A Blog Around The Clock

Jane – the Journal/Author Name Estimator

Advertisements

Jane is the cool new tool that everyone is talking about – see the commentary on The Tree of Life, on Nature Network and on Of Two Minds.
In short, the Journal/Author Name Estimator is a website where you can type in some text and see which scientific Journal has the content closest to the text you input, as well as people who published on similar topics. If you click on “Show extra options” you can narrow your search by a few criteria, e.g., you can search only Open Access journals.
The idea is to discover journals to which you can submit your work. Most people know the journals available for their stuff, but this is the way to discover new journals, see which are Green or Gold OA, or find a place for a manuscript that has already been rejected by all of your usual venues 😉
Another use is for editors of broad-topic journals, to find relevant referees for the incoming manuscripts.
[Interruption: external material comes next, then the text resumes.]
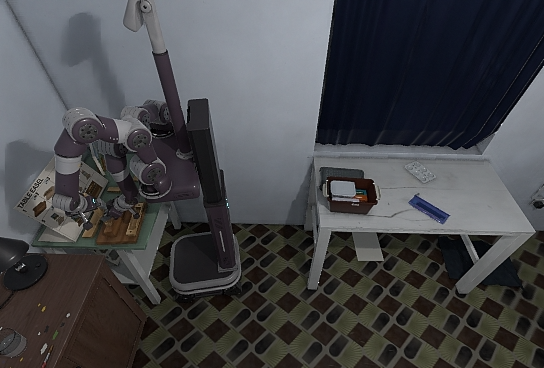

So, I did first the obvious test of the site – I copied and pasted the abstract of one of my papers. It gave the correct journal at 100% confidence, and all four co-authors at equal split of 25%. So, it works in that way. The other people mentioned down the list are also relevant researchers who would be appropriate for reviewing such a mansucript.
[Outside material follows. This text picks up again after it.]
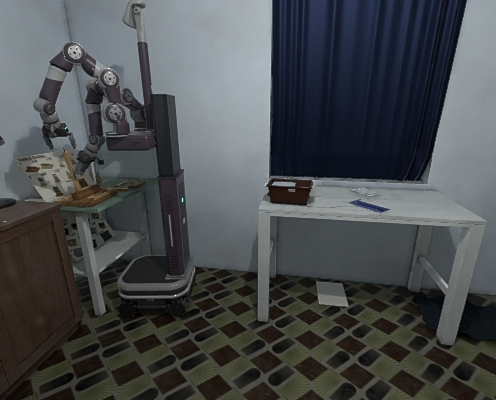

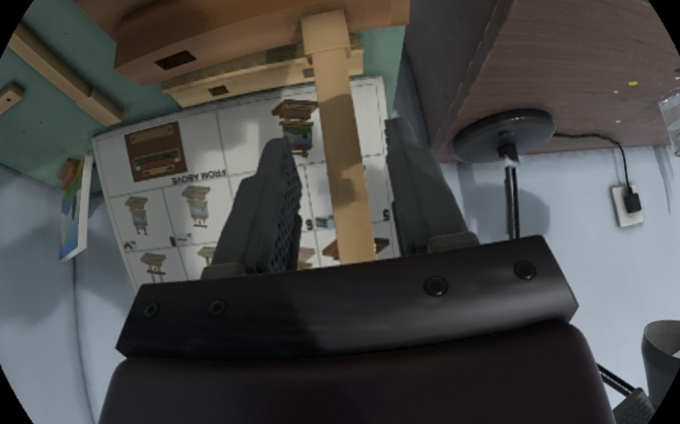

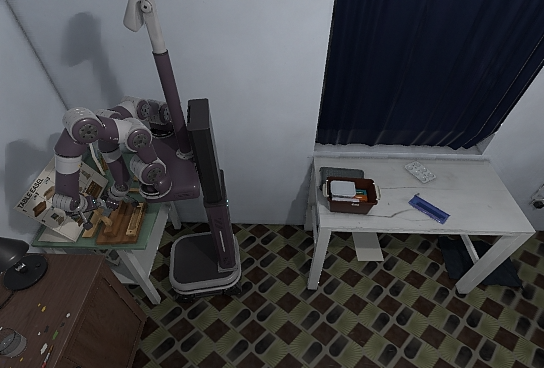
Then I copied and pasted a small chunk from my unpublished dissertation and got a list of potential reviewers that was pretty much perfect – people I’d suggest if asked.
Then, I typed in a bunch of terms that I know occur frequently in PLoS ONE in different papers, all mixed up – and PLoS ONE came up high on the list (and first among OA journals). So far so good.
Apparently, if you paste non-scientific text, you always get Harvard Business Review – they’ll take anything silly. Figures.
So, what would you use it for? Is it useful?